3. Promettre le calme par l'exclusion, puis tolérer la présence de familles sur place: c'est précisément le scénario sanctionné par la Cour d'appel de Colmar.
Positionner son offre sans enfreindre la loi: les leviers du ciblage implicite
Pour un porteur de projet, la question n'est pas « comment interdire les enfants » mais « comment attirer une clientèle adulte de manière licite et rentable ». Plusieurs leviers opérationnels existent, éprouvés par les professionnels du secteur:
1. Mise en avant des équipements contraignants: cave à vin, bibliothèque spécialisée, spa, sauna, piscine non sécurisée, terrasse non clôturée, mezzanine. Mentionnés sans intention discriminatoire, ces éléments opèrent un filtrage naturel de la demande.
2. Spécificité des prestations: atelier d'œnologie, dégustation de spiritueux, massage, table d'hôtes à base de produits locaux à consommer avec alcool. Une prestation conçue pour un public adulte attire structurellement un public adulte.

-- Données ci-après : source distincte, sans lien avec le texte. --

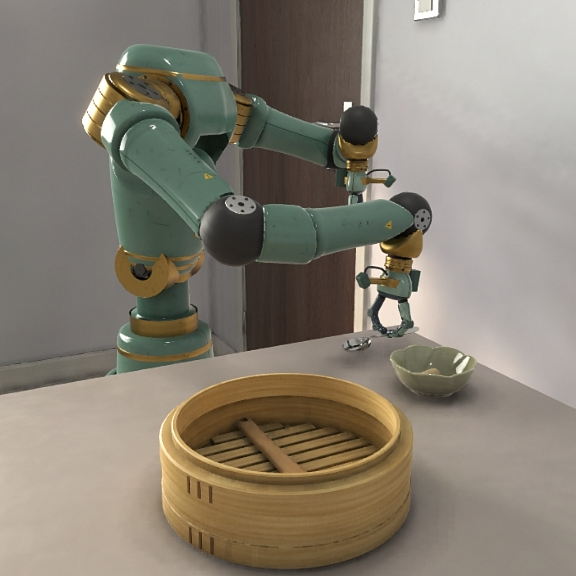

3. Tarification et conditions commerciales: nuitée minimale, séjour court, conditions d'annulation strictes, absence de tarif enfant. Le positionnement prix est un filtre objectif et non discriminatoire.
4. Communication ciblée: choix des visuels, vocabulaire, canaux de diffusion. Le ciblage marketing est libre; le ciblage par exclusion de clientèle ne l'est pas.

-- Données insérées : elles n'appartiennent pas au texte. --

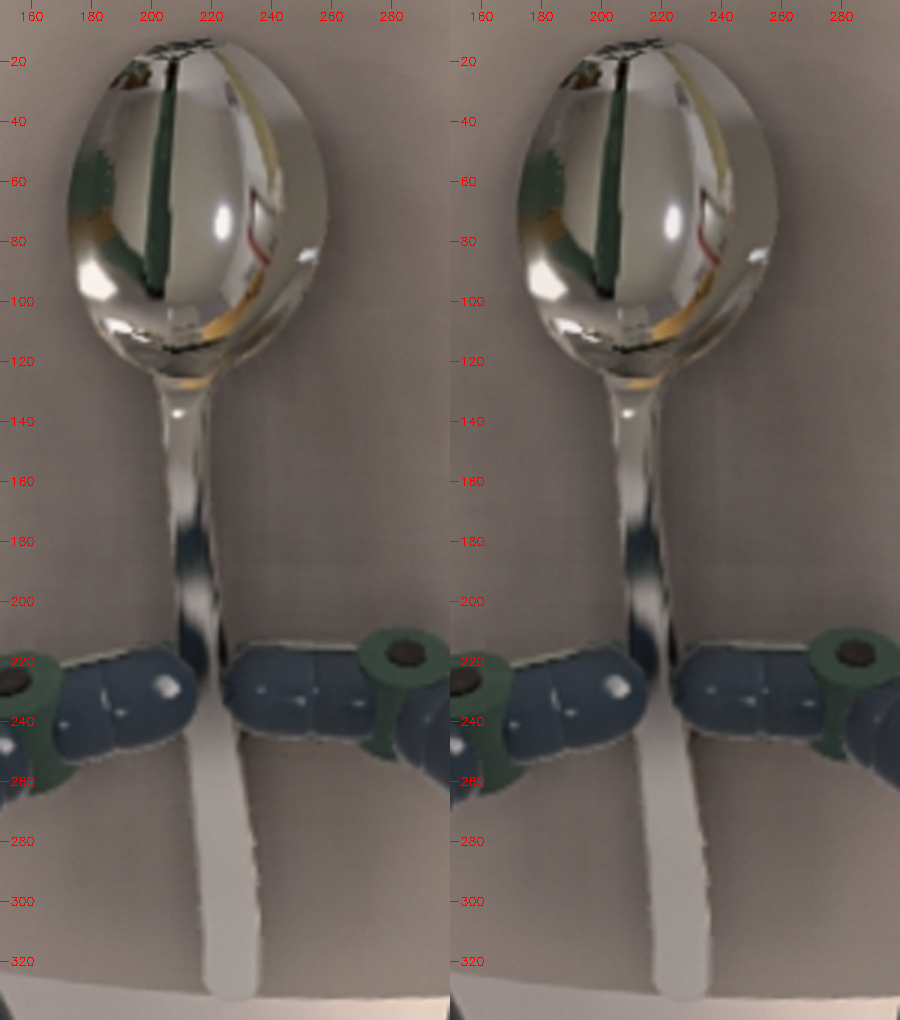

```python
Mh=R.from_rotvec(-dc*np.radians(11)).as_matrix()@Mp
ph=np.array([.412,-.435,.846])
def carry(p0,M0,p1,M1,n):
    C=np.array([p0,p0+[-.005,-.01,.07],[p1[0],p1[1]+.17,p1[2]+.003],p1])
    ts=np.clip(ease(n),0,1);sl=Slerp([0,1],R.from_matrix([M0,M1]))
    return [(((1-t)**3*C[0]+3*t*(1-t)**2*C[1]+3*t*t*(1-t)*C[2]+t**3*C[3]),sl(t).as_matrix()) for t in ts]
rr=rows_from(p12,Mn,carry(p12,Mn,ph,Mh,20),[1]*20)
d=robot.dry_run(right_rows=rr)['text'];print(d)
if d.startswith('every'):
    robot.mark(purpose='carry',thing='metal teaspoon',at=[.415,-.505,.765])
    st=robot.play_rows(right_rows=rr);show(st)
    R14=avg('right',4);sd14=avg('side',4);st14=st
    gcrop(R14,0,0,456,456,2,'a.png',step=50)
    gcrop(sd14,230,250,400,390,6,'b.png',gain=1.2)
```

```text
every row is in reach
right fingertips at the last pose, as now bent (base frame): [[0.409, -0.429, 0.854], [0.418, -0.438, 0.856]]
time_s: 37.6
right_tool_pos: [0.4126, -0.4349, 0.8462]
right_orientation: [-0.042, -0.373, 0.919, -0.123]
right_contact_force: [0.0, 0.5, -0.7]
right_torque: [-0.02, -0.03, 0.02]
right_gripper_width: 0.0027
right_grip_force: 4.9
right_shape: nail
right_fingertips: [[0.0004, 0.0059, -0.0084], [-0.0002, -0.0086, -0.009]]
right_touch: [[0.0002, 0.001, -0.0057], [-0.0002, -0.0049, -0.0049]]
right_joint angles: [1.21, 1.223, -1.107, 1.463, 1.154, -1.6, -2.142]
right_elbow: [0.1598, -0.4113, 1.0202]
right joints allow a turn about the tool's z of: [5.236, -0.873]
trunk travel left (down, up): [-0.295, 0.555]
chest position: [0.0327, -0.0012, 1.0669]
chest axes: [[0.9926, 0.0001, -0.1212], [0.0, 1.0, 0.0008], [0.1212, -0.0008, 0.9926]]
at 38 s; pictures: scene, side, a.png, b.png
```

La frontière est nette: tout ce qui relève du positionnement, de l'expérience proposée et du style de l'établissement est licite. Tout ce qui relève du refus de vente fondé sur l'âge ou la situation de famille est illicite, sauf motif objectif démontré et documenté.
Arbitrage final: risque, rentabilité, conformité
Construire une offre « adultes » n'est pas, en soi, une faute. Construire une offre qui refuse systématiquement les enfants sans motif objectif et qui s'affiche comme telle, l'est. Le porteur de projet doit intégrer trois paramètres dans son plan d'exploitation:
- Coût juridique attendu: probabilité de plainte, montant potentiel des condamnations, impact sur la note moyenne et le référencement.

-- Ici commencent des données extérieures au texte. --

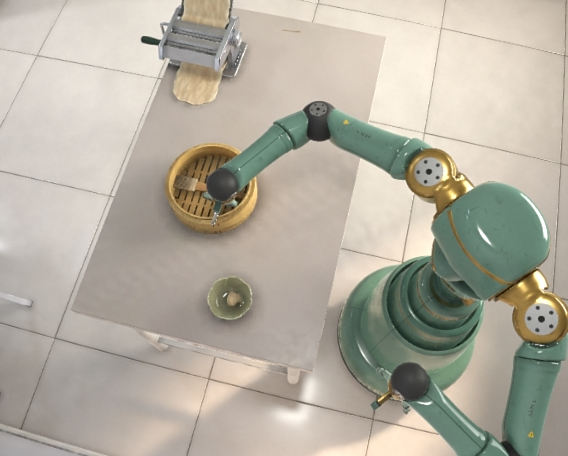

- Coût commercial: perte d'un segment de clientèle significatif, les familles avec enfants représentant une part non négligeable de la demande touristique française.
- Coût opérationnel: gestion différenciée des demandes, traçabilité des refus, formation à la non-discrimination pour l'ensemble du personnel d'accueil.
Le seuil de rentabilité d'une maison d'hôtes — rappelons que l'appellation est strictement limitée par le Code du tourisme à cinq chambres et quinze personnes hébergées simultanément chez l'habitant — étant structurellement étroit, l'arbitrage doit être conduit en chiffres, non en intentions. La jurisprudence de la Cour d'appel de Colmar le confirme: en droit français, la tranquillité ne s'achète pas au prix d'une discrimination.